Where I work we currently run 2 VM's, but want to boost them for more connections instead of doing PSN's. So, we looked at the cost of a 3595 VM vs the hardware. The VM is cheap, but the HD space isn't if it's on a SAN. We calculated the recommended VM 8 core, 64GB RAM, 1.2.TB disk space would be around $19,000 per VM. We got quoted around $43,000 for 2x3595 for ISE and maintenance, so price may make us go hardware.

There is the trade offs of hardware going EOL, but so do the VM hosts. And price will vary by size of business etc.

I am having the customer run that exact comparison, i.e. add more UCS resources to their VM environment vs buying ISE hardware.

Thanks for the feedback.

Paul Haferman

Office- 920.996.3011

Cell- 920.284.9250

In newer releases, TAC can verify if reservations are set if using VMware.  This can be found inside of a "show tech."

Darren Lynn
Cisco Employee
Cisco Employee

I'm having this exact same challenge with a customer where we are looking at installing 9 - 15 ISE 3945 VM's to support over 350000 expected concurrently connected devices. I also have the same with up to 20 Virtual WSA's and up to 8 Stealthwatch VM's (FC / SMC / UDP / FS)
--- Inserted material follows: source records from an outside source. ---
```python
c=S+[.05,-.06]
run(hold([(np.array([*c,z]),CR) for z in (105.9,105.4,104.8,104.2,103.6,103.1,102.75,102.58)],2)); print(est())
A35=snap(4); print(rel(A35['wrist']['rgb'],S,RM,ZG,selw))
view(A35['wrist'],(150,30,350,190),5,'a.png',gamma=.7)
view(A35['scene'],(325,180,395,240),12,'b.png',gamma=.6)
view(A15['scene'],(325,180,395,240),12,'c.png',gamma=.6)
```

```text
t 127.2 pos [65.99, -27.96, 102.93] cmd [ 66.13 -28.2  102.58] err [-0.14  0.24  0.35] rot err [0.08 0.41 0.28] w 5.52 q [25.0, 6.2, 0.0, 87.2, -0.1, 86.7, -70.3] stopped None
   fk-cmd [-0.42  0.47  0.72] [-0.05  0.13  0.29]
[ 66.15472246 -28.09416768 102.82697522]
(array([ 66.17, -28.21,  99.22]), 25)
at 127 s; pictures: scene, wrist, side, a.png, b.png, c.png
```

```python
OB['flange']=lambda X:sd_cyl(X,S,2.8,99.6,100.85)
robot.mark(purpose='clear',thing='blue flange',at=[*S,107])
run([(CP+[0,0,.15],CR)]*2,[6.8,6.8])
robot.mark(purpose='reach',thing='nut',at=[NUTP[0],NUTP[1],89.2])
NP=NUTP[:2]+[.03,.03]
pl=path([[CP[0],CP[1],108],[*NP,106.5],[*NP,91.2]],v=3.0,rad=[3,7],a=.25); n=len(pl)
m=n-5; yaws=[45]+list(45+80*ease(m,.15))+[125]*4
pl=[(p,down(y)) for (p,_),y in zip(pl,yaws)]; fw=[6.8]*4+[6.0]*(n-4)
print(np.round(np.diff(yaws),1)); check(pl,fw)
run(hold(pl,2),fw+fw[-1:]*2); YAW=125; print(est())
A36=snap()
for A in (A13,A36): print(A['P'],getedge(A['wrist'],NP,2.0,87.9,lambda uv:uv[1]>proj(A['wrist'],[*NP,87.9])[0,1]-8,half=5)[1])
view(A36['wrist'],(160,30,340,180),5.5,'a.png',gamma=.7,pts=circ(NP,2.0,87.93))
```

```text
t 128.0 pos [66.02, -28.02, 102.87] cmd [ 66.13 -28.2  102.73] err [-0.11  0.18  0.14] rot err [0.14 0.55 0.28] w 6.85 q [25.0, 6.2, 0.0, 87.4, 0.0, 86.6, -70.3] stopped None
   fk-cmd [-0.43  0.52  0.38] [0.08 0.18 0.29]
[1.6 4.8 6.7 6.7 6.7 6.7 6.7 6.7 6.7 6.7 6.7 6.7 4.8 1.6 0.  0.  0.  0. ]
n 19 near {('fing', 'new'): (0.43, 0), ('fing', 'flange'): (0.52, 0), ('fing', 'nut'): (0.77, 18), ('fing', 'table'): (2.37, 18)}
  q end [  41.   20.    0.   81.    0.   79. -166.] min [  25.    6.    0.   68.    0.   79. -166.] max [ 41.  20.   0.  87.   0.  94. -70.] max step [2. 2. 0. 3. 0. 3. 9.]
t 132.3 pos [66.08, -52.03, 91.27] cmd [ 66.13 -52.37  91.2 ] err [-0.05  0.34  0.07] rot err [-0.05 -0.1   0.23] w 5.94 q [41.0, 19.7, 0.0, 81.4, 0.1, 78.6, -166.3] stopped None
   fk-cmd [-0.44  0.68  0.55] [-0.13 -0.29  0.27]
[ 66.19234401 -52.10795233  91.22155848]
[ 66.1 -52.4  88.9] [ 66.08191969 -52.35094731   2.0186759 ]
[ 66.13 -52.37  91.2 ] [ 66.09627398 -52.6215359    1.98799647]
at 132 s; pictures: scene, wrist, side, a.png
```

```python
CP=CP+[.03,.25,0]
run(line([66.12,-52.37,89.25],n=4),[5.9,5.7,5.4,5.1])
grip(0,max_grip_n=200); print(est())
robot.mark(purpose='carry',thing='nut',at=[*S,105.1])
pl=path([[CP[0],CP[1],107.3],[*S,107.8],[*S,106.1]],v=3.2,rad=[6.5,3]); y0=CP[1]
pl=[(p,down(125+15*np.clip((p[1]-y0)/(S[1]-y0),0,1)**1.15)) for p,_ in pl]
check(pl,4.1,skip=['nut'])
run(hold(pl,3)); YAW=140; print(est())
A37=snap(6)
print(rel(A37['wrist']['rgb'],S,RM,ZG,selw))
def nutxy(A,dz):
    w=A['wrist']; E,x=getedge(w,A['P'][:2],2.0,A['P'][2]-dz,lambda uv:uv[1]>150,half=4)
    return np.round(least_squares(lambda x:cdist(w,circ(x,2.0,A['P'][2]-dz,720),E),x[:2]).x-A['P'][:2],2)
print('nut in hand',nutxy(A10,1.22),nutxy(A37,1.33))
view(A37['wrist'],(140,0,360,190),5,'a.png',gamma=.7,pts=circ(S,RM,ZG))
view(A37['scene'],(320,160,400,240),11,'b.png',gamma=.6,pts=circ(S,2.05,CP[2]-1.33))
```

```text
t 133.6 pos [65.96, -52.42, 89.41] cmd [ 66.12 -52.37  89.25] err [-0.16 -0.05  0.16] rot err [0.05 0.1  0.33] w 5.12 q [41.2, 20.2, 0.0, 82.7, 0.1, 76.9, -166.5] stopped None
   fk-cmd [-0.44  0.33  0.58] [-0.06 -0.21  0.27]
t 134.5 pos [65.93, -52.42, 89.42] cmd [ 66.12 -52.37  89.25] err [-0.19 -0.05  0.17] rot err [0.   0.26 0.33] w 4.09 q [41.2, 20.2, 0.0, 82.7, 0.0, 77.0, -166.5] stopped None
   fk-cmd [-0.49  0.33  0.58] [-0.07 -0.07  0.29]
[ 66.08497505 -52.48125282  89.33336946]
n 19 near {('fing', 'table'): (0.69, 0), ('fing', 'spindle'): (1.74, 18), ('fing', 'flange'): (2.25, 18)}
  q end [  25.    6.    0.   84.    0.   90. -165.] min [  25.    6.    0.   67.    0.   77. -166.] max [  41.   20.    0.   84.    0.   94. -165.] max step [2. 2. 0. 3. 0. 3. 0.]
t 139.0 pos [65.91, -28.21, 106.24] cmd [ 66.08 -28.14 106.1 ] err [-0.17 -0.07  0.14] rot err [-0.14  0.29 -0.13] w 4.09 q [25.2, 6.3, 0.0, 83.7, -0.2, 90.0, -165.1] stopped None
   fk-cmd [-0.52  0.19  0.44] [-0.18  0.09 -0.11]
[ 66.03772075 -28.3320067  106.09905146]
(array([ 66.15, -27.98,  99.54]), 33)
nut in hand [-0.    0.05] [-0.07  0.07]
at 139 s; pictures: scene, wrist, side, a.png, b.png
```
While having a statement in a community helps us, is it written anywhere in public documentation that TAC wont support the deployment unless the resources are available to the VM?

I used google search for ISE 2.3 resources reservation

Although oversubscription is not mentioned you have to provide feedback that if the resources aren’t available to ise then network connectivity for users maybe slowed or halted depending on the issue. At this point tac will not support until the resources are available.

They better know what they’re doing if they are going to attempt sacrifice of these critical resources due to not properly allocating what's needed

https://www.cisco.com/c/en/us/td/docs/security/ise/2-3/install_guide/b_ise_InstallationGuide23/b_ise_InstallationGuide23_chapter_01.html

Cisco Identity Services Engine (ISE) can be installed on Cisco SNS hardware or virtual appliances. To achieve performance and scalability comparable to the Cisco ISE hardware appliance, the virtual machine should be allocated system resources equivalent to the Cisco SNS 3515 and 3595 appliances. This section lists the hardware, software, and virtual machine requirements required to install Cisco ISE.

I would also say this is a discussion you should be having in the presales cycle. If the VM team pushes back again resource reservations then you quote out an all appliance option. Then they can compare ESX host cost with resource reservations vs. hardware and the associated maintenance.